The Kremlin says US charges against President Donald Trump's former campaign manager Paul Manafort and another aide shows Moscow has been unfairly maligned for meddling in last year's US presidential election.

Federal investigators probing alleged Russian interference in the election, something Moscow denies, charged Manafort and another aide, Rick Gates with money laundering on Monday.

The charges, some going back over a decade, centred on Manafort's work for Ukraine's former government, not Russia's.

That was welcomed in Russia where officials are watching the investigation closely.

Kremlin spokesman Dmitry Peskov highlighted the absence of allegations against Russia in the indictments, saying on Tuesday Moscow always said it never meddled in the US election.

That assertion is challenged by US intelligence agencies who say unequivocally that Moscow interfered in the November 2016 vote.
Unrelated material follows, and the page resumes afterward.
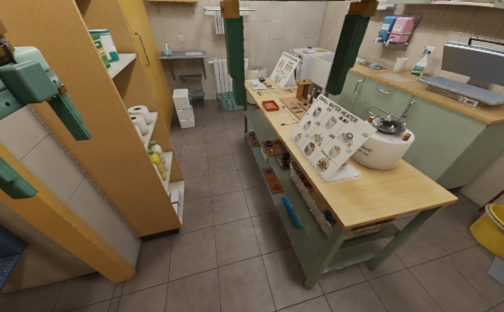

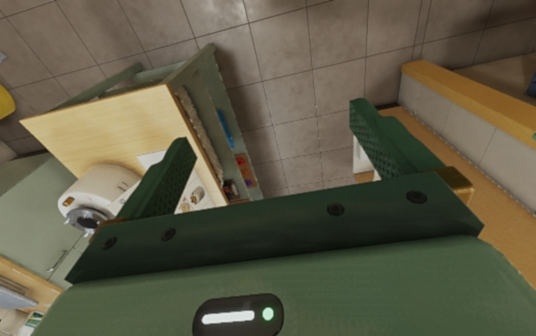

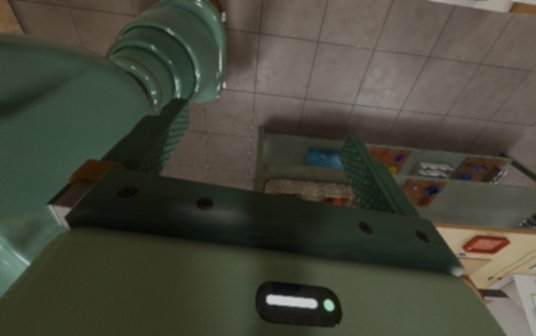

"Moscow never felt itself guilty so as to feel exonerated now," Peskov said, when asked whether the Kremlin interpreted the indictment as proof that its repeated denials about meddling in the election were true.

Russia's flagship TV news show took a similar line, saying it was "now clear that there was nothing" to allegations about Manafort being in touch with Russian officials.

Peskov also commented on details of a case against a third former Trump adviser, George Papadopoulos, who pleaded guilty in early October to lying to the FBI.

Papadopoulos told investigators he had tried to set up a meeting between the Trump campaign and the Russian leadership during which he said he met a London-based professor boasting of contacts with Russian officials and an unnamed Russian woman.

The court papers against Papadopoulos mentioned contacts with someone with links to the Russian Foreign Ministry too.

Peskov, when asked what the Kremlin made of someone linked to the Russian Foreign Ministry allegedly trying to set up a Putin-Trump meeting, said the accusation was unsubstantiated.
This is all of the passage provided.